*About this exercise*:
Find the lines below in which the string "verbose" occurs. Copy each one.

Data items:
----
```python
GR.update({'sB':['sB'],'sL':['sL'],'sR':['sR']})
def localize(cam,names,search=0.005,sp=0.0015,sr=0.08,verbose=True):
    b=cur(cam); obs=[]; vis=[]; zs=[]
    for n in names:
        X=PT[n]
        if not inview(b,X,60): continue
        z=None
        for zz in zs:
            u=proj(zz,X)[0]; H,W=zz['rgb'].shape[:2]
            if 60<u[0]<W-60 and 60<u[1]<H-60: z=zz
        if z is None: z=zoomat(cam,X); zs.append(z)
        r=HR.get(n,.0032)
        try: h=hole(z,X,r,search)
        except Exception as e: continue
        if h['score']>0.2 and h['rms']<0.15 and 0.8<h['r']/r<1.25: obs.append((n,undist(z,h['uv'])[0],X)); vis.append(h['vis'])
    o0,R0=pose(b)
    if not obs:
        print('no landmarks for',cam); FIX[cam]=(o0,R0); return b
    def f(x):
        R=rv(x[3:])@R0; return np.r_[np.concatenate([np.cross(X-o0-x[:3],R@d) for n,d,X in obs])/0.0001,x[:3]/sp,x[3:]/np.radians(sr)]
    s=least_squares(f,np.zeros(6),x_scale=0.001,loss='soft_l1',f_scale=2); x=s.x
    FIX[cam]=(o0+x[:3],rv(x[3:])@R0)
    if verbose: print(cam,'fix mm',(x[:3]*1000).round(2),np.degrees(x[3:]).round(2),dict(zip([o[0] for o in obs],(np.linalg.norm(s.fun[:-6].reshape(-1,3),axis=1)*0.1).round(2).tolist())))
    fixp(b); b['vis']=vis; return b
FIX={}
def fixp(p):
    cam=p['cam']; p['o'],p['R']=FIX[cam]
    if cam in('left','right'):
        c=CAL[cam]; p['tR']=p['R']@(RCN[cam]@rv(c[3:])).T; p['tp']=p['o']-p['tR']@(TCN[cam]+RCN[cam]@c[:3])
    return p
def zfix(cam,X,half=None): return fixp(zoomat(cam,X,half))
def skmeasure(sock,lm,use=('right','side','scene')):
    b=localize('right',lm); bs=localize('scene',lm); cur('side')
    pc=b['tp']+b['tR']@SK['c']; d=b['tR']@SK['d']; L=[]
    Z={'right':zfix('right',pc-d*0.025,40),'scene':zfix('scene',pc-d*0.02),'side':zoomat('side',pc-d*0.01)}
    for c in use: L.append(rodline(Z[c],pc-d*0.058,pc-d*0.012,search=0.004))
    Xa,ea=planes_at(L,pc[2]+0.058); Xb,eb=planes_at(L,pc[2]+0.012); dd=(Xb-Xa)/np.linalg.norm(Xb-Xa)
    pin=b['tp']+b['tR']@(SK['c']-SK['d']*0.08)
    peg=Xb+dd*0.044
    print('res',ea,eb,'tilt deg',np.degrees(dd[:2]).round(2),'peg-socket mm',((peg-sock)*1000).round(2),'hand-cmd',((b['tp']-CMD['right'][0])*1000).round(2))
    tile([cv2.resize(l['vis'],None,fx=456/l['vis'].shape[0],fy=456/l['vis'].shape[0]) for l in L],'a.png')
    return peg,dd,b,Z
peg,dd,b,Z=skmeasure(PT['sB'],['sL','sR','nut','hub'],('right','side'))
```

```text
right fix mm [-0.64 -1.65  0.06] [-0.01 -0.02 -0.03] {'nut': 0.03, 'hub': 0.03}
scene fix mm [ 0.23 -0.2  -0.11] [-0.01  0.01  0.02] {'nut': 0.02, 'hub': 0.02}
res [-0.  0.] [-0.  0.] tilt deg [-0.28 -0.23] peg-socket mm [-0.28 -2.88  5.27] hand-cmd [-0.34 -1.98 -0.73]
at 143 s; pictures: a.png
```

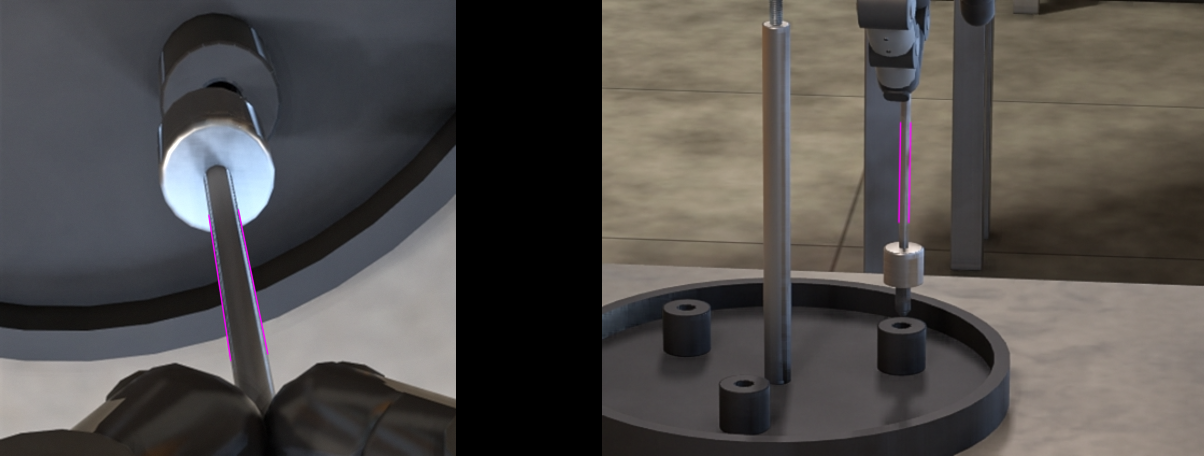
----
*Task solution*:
def localize(cam,names,search=0.005,sp=0.0015,sr=0.08,verbose=True):
    if verbose: print(cam,'fix mm',(x[:3]*1000).round(2),np.degrees(x[3:]).round(2),dict(zip([o[0] for o in obs],(np.linalg.norm(s.fun[:-6].reshape(-1,3),axis=1)*0.1).round(2).tolist())))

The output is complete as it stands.